Champignons, bactériesvirus sont responsables de la perte de près de 15% de la production agricole mondiale. Mais, surtout, les moyens pour lutter contre ces pathogènes sont limités : épandage de pesticides divers ou sélection de variétés résistantes, grâce notamment aux modifications génétiques. Comprendre comment les maladies se répandent permettrait donc sinon d’éliminer les pesticides, du moins d’en limiter la dispersion et peut-être d’avoir moins recours aux OGM.

Lydia Bourouiba est l’Esther & Harold E. Edgerton Career Development Assistant Professor au Massachusetts Institute of Technology.  Elle est également Associate Faculty à l’Institute for Medical Engineering and Science.
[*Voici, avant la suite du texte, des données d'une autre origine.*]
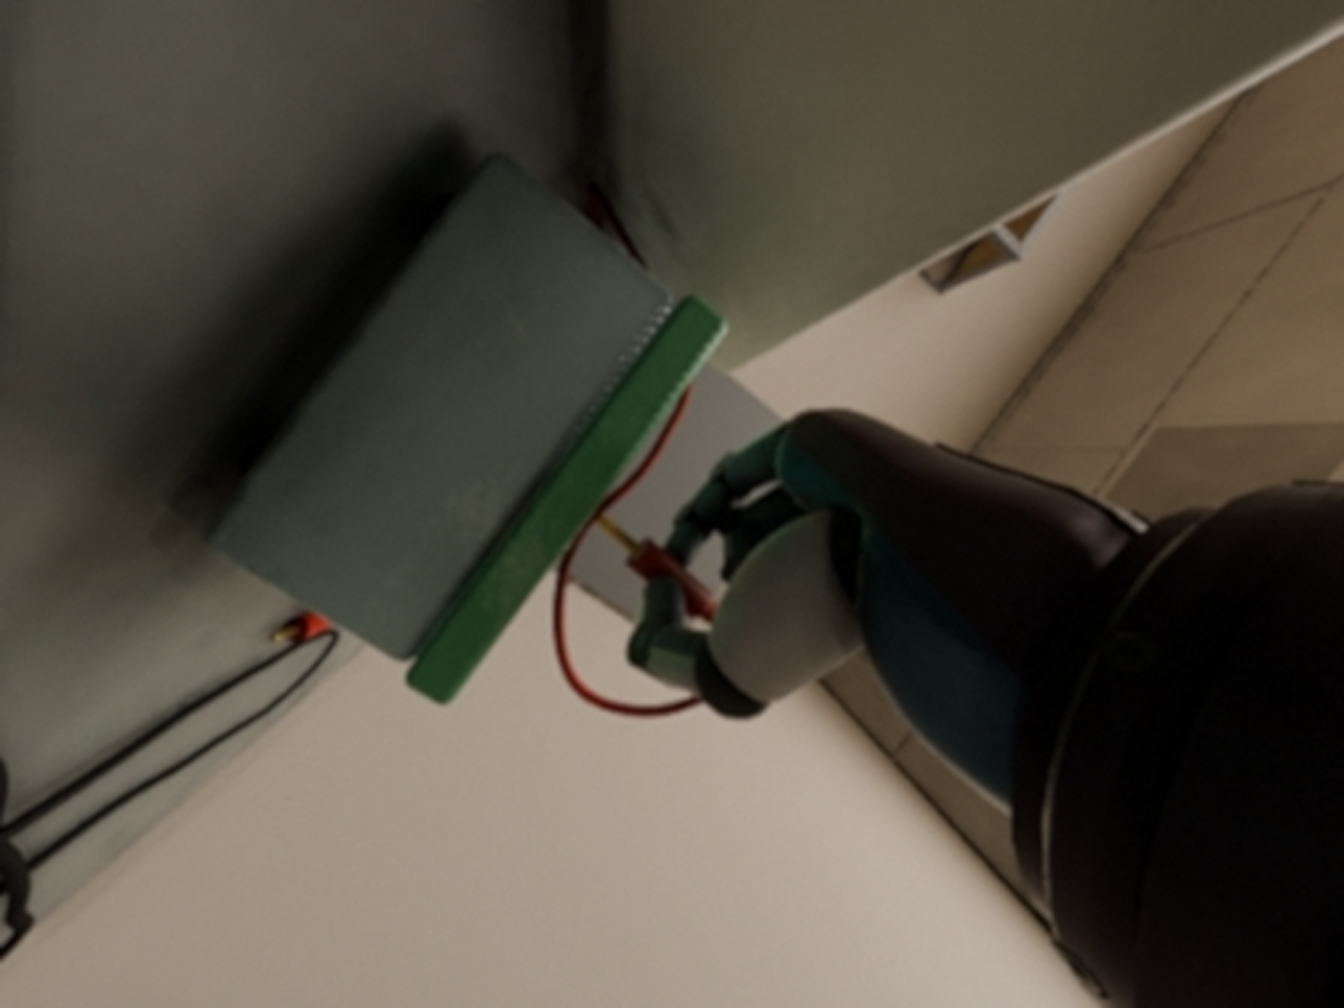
Mathématicienne et physicienne, elle mène ses recherches à la croisée entre la dynamique des fluides et l’épidémiologie. Plus spécifiquement, le laboratoire de recherche qu’elle a fondé et dirige the Fluid Dynamics of Disease Transmission Laboratory: http://lbourouiba.mit.edu) étudie les mécanismes responsables de la dynamique de transmission des maladies au sein des populations humaines, animales et végétales et se concentre sur ceux ou les gouttes, bulles, écoulements multi-phases et fluides complexes sont au coeur de la physique de propagation.